One of the three women injured by Ash Davis last month has said, ‘I had never been hit like that before, even at the competitive women’s level. There was so much more brute force. There are women who are bigger than him, but no girl hits like that. This is a strong human.’
Meet Ash Davis. Or is it “Ashley” these days? Mr. Davis plays for the Fergus Highlanders WOMEN’s team. He tackles hard. Just ask those three women players who suited up for the Stoney Creek Camels last month who had to be removed from the game thanks to Ash’s debilitating tackles. Ash is clearly a male; in fact, he doesn’t even try to look female.

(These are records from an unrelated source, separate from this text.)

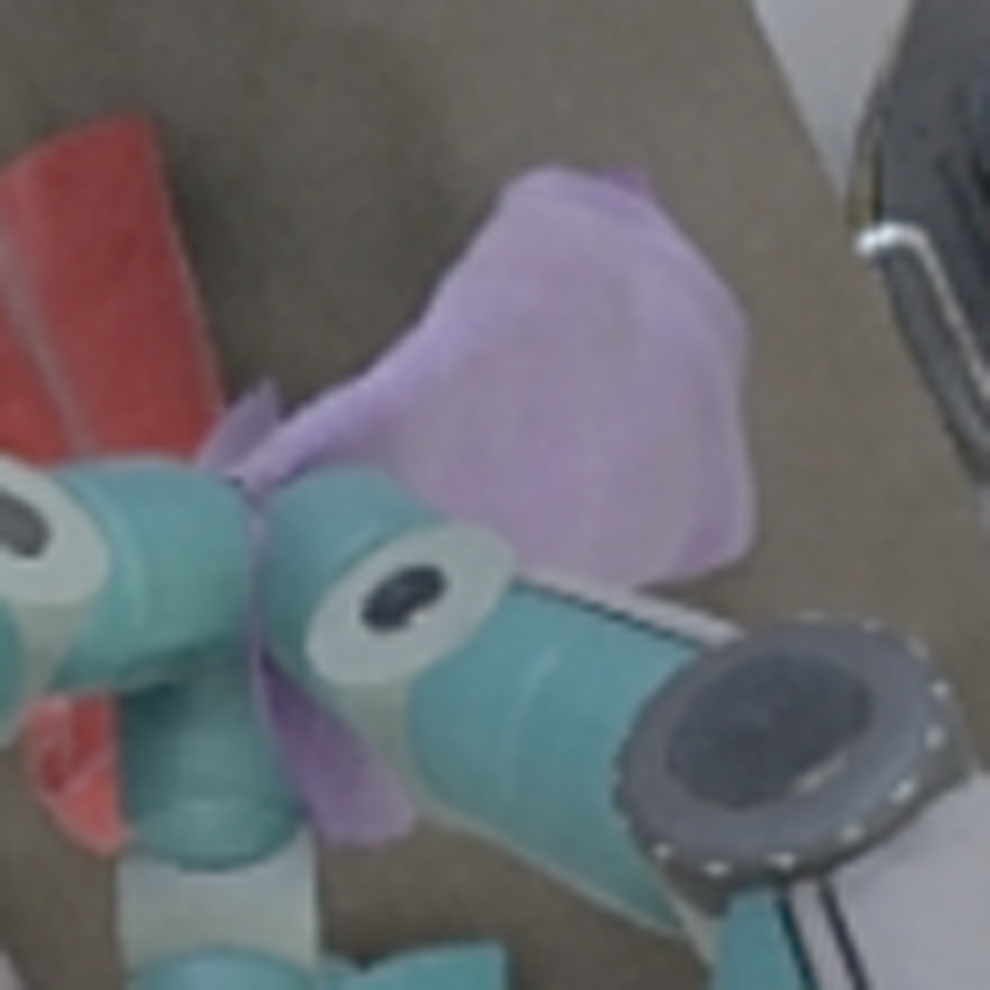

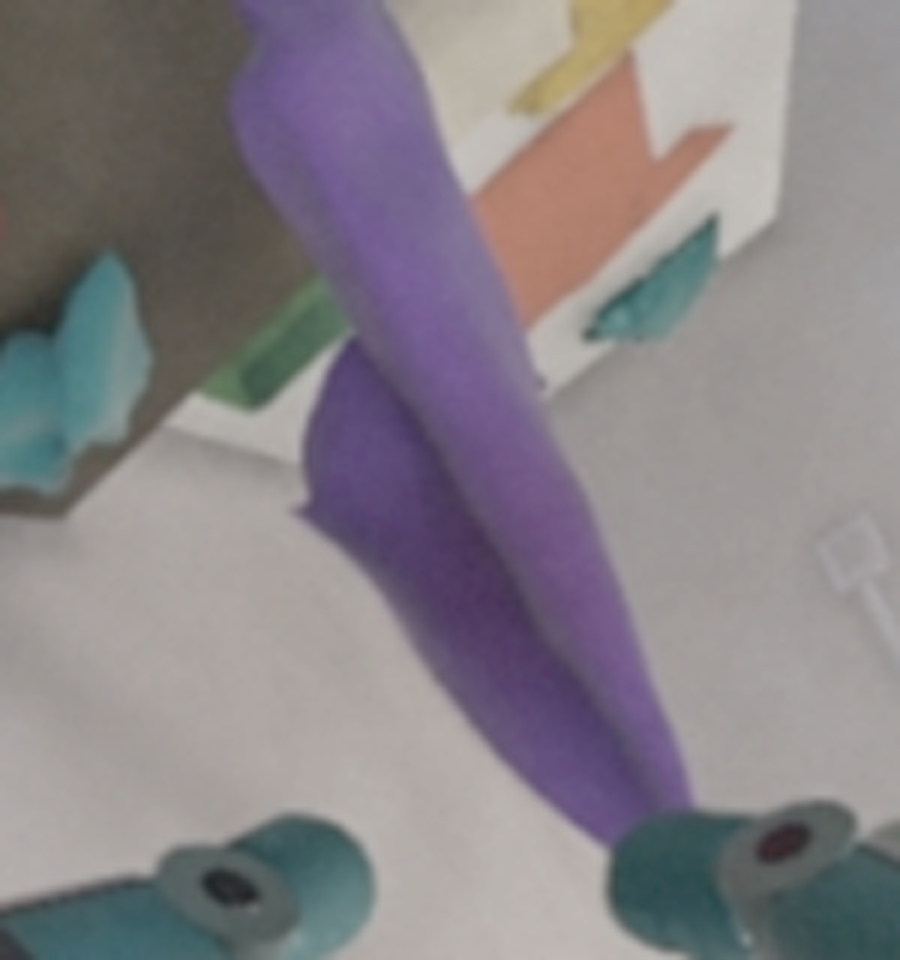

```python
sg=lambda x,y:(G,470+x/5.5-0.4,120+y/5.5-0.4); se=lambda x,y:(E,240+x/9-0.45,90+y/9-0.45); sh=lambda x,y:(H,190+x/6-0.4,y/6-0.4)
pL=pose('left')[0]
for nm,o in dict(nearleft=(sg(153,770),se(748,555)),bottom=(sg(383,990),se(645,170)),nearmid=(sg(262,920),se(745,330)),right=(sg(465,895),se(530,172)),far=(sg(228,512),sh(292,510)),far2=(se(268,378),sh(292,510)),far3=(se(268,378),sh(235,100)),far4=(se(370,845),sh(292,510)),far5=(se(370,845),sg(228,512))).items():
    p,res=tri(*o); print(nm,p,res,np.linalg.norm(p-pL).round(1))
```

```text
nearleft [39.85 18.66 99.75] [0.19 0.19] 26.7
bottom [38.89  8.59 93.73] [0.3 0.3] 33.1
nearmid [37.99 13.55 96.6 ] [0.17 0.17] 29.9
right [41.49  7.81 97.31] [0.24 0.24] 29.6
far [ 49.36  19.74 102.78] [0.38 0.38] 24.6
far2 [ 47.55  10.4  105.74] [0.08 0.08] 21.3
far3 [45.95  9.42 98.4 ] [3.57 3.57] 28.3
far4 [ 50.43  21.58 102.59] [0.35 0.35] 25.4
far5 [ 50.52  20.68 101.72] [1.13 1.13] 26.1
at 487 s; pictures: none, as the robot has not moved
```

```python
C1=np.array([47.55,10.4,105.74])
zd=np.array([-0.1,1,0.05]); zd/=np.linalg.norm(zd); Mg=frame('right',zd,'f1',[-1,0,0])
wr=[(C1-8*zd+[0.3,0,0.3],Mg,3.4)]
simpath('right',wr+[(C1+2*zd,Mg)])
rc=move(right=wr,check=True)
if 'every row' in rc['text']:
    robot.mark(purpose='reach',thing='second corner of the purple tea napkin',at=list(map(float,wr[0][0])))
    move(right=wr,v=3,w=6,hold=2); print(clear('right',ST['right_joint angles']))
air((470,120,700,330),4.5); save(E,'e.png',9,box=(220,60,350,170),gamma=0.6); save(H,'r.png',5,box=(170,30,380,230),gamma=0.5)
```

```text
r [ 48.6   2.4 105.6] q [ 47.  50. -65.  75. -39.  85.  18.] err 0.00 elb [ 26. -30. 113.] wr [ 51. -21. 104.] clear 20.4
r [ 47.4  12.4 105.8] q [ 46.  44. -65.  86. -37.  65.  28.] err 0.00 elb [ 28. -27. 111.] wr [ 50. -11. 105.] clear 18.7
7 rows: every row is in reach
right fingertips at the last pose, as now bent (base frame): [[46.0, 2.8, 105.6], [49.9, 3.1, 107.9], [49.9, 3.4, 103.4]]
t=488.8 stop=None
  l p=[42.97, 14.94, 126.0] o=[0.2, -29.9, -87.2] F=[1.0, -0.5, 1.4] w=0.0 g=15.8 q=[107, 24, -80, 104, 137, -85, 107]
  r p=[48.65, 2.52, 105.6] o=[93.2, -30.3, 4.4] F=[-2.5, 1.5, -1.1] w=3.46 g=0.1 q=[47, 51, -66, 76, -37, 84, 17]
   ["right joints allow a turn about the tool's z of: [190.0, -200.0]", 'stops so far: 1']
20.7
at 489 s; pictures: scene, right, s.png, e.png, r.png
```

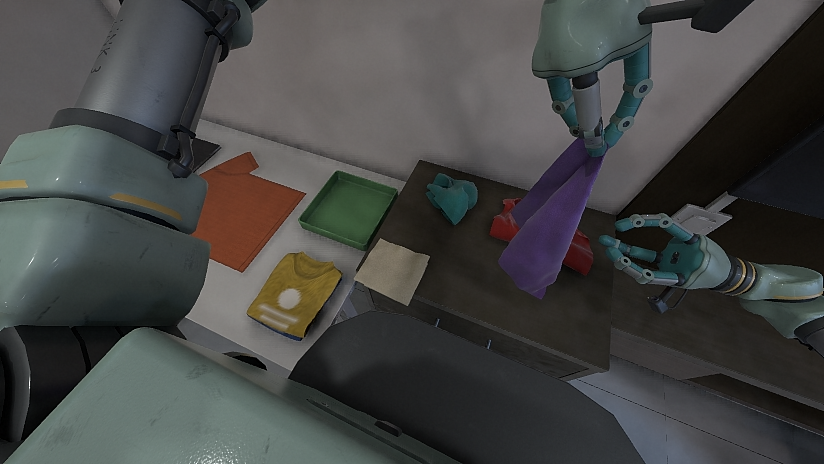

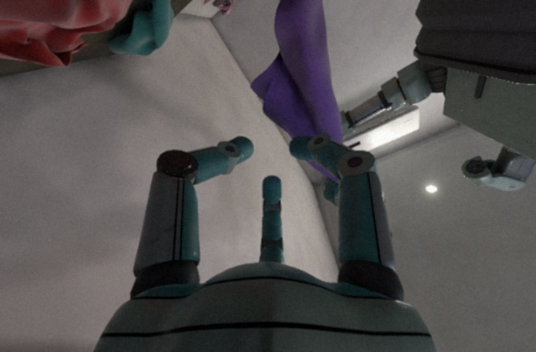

He has an Adam’s apple. Male pattern baldness is setting in. And it’s impossible to ignore those leg muscles. We visited Fergus, Ont. last Saturday to take in a game between the Highlanders and Burlington. We think it is safe to describe Ash’s style as “ambush-predator.” Which is to say, he spends most of his time on the pitch casually strolling around, not that active at all.
But what he’s actually doing is waiting for a female player on the other side to take procession of the ball. Then he goes into charging rhino mode. Think of that infamous hit Scott Stevens rendered onto Eric Lindros a few decades ago — that is Ash’s style. Except he’s a male and his victims are female. It is outrageous. It is egregious. And it is clearly unsafe for real women to play against this brute. And it is perhaps the most overlooked, underreported Canadian sports story of 2023.
As far as we can see, Joe Warmington of the Toronto Sun is the only mainstream media scribe to pen a story on this gender-bending grifter. Indeed, Warmington noted that female players with the Stony Creek team felt as though they were being “hit by a bus on the field. Or a truck.” Stated one injured player: “I had never been hit like that before, even at the competitive women’s level.
There was so much more brute force. There are women who are bigger than him, but no girl hits like that. This is a strong human.” Naturally, given our cancel culture environment that is championed by the rainbow mafia, the woman did not want to give her name. Diana Murphy, a friend of some of the players, tweeted: “Three women’s rugby players had to be removed from a game and treated for injuries from hits sustained by a transwoman” and that she feels “Trans have no place in women’s sports.”